General view of the Bank of England building in London.
LONDON – The Bank of England announced its decision to keep interest rates steady at its June meeting, but described the move as “finely balanced” following the UK’s achievement of its 2% inflation target.
Money market prices indicated around a 50% chance of a rate cut in August as investors interpreted a subtly dovish message.
The central bank’s key interest rate stands at 5.25%, the highest level in 16 years, held since August.
Seven members of the monetary policy committee voted in favor of maintaining the rate, while two supported a 25 basis point cut, mirroring the outcome of the May meeting.
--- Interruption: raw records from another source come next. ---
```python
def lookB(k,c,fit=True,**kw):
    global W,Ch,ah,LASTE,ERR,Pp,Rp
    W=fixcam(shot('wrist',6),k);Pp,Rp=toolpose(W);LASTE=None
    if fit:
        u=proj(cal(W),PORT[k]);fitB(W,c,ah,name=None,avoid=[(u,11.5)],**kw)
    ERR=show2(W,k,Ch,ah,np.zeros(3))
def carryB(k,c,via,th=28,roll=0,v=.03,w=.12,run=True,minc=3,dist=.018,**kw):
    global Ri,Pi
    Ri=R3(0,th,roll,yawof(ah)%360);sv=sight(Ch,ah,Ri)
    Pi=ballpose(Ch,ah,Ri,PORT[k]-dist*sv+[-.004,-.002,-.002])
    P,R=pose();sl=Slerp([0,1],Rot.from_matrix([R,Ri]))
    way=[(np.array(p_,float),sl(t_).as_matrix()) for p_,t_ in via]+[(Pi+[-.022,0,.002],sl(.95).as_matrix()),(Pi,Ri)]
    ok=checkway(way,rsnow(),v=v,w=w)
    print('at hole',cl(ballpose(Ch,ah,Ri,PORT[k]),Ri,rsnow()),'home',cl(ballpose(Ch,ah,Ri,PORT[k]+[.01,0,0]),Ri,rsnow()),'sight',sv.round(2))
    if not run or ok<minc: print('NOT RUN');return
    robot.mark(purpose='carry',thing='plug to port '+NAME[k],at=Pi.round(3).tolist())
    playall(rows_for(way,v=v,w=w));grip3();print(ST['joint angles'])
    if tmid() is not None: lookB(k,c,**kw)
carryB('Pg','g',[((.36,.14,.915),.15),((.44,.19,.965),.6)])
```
One basis point represents one hundredth of a percentage point.
In its statement, the MPC stressed that inflation had reached the central bank’s target and cited weakening indicators for “near-term inflation expectations” and wage growth.
The OAG (Office for National Statistics) added that uncertainty surrounding estimates of labour market activity made it “very difficult to assess its evolution”.
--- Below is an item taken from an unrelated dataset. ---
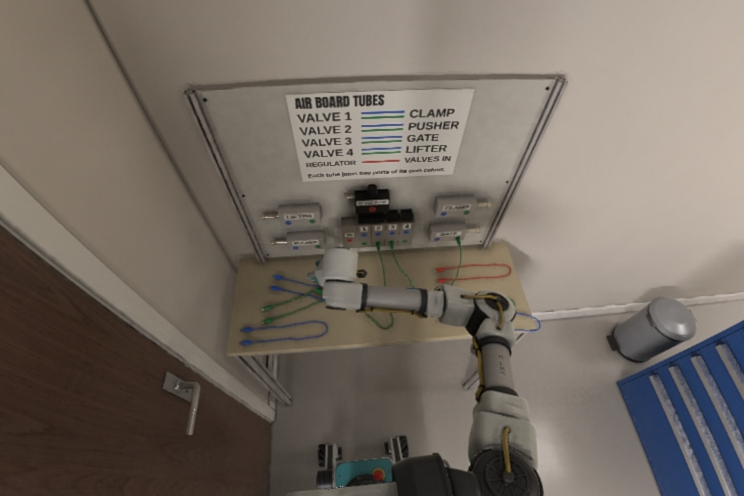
Reiterating an earlier message that had raised speculation about potential easing, the Bank of England stressed the need for monetary policy to “remain tight for a sufficiently long period to sustainably return inflation to the 2% target”.
Inflation data on Wednesday showed consumer price growth cooled to 2% in May, beating the target ahead of the US and the euro zone, even as the UK saw its steepest spike in inflation in two years.
However, economists noted that persistently high services rates and core inflation in the UK implied the potential for continued upward pressure.
The central bank’s decision to keep rates unchanged comes just two weeks before the general election, while the state of the economy and proposals to revive sluggish growth represent major battlegrounds.
Governor Andrew Bailey stressed that the politically independent BOE will continue to focus on its own data, despite speculation that it may act more cautiously after the next election.
‘Well balanced’
Attention has now shifted to the possibility of a rate cut in August. Money market prices indicated a nearly 50% chance of this following Thursday’s statement, higher than the previous day.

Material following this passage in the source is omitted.